Case studies of renal adenocarcinoma (SA1), seal finger (SA3), nose replantation (SA4), inguinal appendicitis (SA5) and sacral Richter hernia (SA6) emphasise the importance of anatomy as the basis of surgical intervention. Larger numbers of cadaveric specimens were studied to describe the tendinous interruption in semitendinosus, important in the location of hamstring injuries (SA2), and the distribution of the mental nerve, important in the siting of biopsies (SA12). New surgical techniques for K-wiring (SA10), hip arthroplasty (SA11) and laparoscopic surgery (SA14) were investigated. My MSc study on carotid blood flow and CNS cell damage was the source of three publications, SA7, SA9 and SA15. One paper assessed our teaching methods (SA8), my professorial inaugural lecture outlined how I would like to combine teaching and research in our Department (SA13) and a chapter in the definitive reference text for ear, nose and throat surgeons, describes the development of the head and neck regions from Carnegie embryonic stages to the clinical presentation of abnormalities (SA16).
HISTORY OF SCIENCE & MEDICINE
The first history paper (HI) describes the Northumberland Museum in RCSI and its relationship with both anatomical teaching and the Smithsonian Institution. The other seven papers are biographical, featuring Denis Burkitt (H2), three eponymous Irish surgeons, Colles (H6), Smith (H7) and Bennett (H8), and three biomechanicians. The Wolff paper (H4) is taken from my PhD, the Haughton paper (H3) describes the father of Irish biomechanics and the MacConaill paper (H5) its greatest Irish exponent in the 20th century.
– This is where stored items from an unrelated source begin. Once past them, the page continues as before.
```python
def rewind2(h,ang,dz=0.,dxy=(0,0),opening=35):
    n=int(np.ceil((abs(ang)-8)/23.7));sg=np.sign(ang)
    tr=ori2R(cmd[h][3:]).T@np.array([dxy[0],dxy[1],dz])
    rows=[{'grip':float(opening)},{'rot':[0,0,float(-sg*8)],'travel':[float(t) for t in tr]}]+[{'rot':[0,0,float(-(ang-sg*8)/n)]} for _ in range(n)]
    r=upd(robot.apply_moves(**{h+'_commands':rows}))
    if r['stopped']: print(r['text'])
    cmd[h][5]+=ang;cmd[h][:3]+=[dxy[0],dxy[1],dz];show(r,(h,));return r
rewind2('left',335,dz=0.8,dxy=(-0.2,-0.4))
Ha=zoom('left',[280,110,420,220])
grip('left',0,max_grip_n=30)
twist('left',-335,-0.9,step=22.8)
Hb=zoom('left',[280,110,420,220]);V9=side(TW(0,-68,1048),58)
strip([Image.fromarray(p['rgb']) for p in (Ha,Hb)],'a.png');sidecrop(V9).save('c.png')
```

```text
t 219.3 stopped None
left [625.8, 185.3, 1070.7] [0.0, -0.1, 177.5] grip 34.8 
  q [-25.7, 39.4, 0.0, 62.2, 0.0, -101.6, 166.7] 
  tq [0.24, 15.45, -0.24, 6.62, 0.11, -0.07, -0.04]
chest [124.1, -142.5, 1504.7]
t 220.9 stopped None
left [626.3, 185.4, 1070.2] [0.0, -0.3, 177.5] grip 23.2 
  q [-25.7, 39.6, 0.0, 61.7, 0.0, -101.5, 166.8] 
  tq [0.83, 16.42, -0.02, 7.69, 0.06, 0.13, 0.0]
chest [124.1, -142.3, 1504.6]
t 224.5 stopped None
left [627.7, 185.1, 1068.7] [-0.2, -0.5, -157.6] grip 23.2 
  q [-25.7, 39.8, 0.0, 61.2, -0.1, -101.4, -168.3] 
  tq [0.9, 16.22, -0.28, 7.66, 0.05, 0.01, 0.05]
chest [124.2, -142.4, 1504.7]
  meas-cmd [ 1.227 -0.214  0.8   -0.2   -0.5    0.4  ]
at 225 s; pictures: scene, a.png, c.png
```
The first Editorial (El) describes a forum to provide engineering solutions to medical audiences, while the second (E2) announces its establishment as a new section of the Royal Academy o f Medicine in Ireland. The interaction of medicine and engineering on a European scale is the subject of E4, while E7 describes a new series of papers in Technology & Health Care explaining engineering theory and practice to a medical audience. Three editorials are from special issues of journals which covered two symposia on microdamage, hosted by the Anatomical Society o f Great Britain and Ireland in Dresden (E3) and by the European Society o f Biomechanics in ‘Den Bosch (E5), and one on tissue engineering, hosted by the European Society for Engineering and Medicine in Prague (E6).